As tartarugas estão mudando? Não exatamente
Em entrevista por e-mail para o Gizmodo, Gerlach enfatizou que o comportamento observado é a exceção, e não a regra, entre essas tartarugas.
“É uma combinação incomum de circunstâncias que faz com que funcione. Para uma tartaruga caçar com sucesso, ela tem que ser mais rápida do que sua presa, o que limita as possibilidades. Se a andorinha-do-mar fugisse, teria escapado facilmente. Mas é uma espécie que constrói seu ninho em árvores altíssimas. Então, no que diz respeito ao pássaro, o solo é um lugar perigoso. Ela se afasta da tartaruga, mas no final do tronco hesita, e isso é o suficiente para que a tartaruga a agarre”, comentou.
“Tenho duas lições a tirar dessa descoberta. Primeiramente, há muito mais coisas acontecendo no comportamento da tartaruga do que a maioria das pessoas pensa. Elas não são apenas animais lentos e enfadonhos: há muito mais atividade e inteligência do que você imagina. Em segundo lugar, mostra que ainda podemos encontrar coisas inesperadas a partir da simples observação — nem todas as descobertas científicas são sobre equipamentos caros e laboratórios sofisticados.
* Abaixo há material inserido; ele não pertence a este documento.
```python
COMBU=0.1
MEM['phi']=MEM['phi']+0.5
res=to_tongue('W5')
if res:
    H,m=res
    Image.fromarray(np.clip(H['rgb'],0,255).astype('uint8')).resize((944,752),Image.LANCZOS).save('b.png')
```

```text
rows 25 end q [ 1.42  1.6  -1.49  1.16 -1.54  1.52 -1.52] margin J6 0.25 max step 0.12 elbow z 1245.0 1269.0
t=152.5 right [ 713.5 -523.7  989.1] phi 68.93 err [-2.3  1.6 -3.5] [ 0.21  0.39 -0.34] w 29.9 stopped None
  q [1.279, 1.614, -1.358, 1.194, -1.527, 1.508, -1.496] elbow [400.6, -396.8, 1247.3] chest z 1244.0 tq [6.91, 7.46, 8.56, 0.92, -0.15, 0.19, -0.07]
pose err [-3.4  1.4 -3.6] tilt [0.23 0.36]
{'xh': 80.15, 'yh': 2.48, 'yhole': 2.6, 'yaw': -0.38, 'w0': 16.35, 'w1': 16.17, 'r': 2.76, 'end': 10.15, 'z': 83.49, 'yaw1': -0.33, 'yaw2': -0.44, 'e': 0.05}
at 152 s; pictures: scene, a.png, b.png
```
Em termos de pesquisa, queremos saber exatamente o que está acontecendo: quantas tartarugas estão fazendo isso? Sabemos que são mais de uma, mas são apenas algumas ou uma grande parte de sua população?”, disse Gerlach ao Gizmodo.
O pesquisador ainda declarou que a tartaruga será observada para entender com que frequência está se alimentando de animais maiores, pois o animal que comeu a andorinha-do-mar se compra com segurança e eficiência. Isso sugere que essa não foi a primeira vez que a tartaruga teve esse tipo de ação na natureza.
Uma curiosidade: a restauração de habitat na Ilha Frégate permitiu que mais de um quarto de milhão de andorinhas-do-mar (cerca de 10 mil ninhos) povoassem um trecho da ilha do tamanho de dois quarteirões. De acordo com um censo feito este ano, cerca de 3 mil tartarugas vivem na ilha. Esforços recentes têm procurado aumentar o número de ambos os animais após vários séculos de diminuição das populações.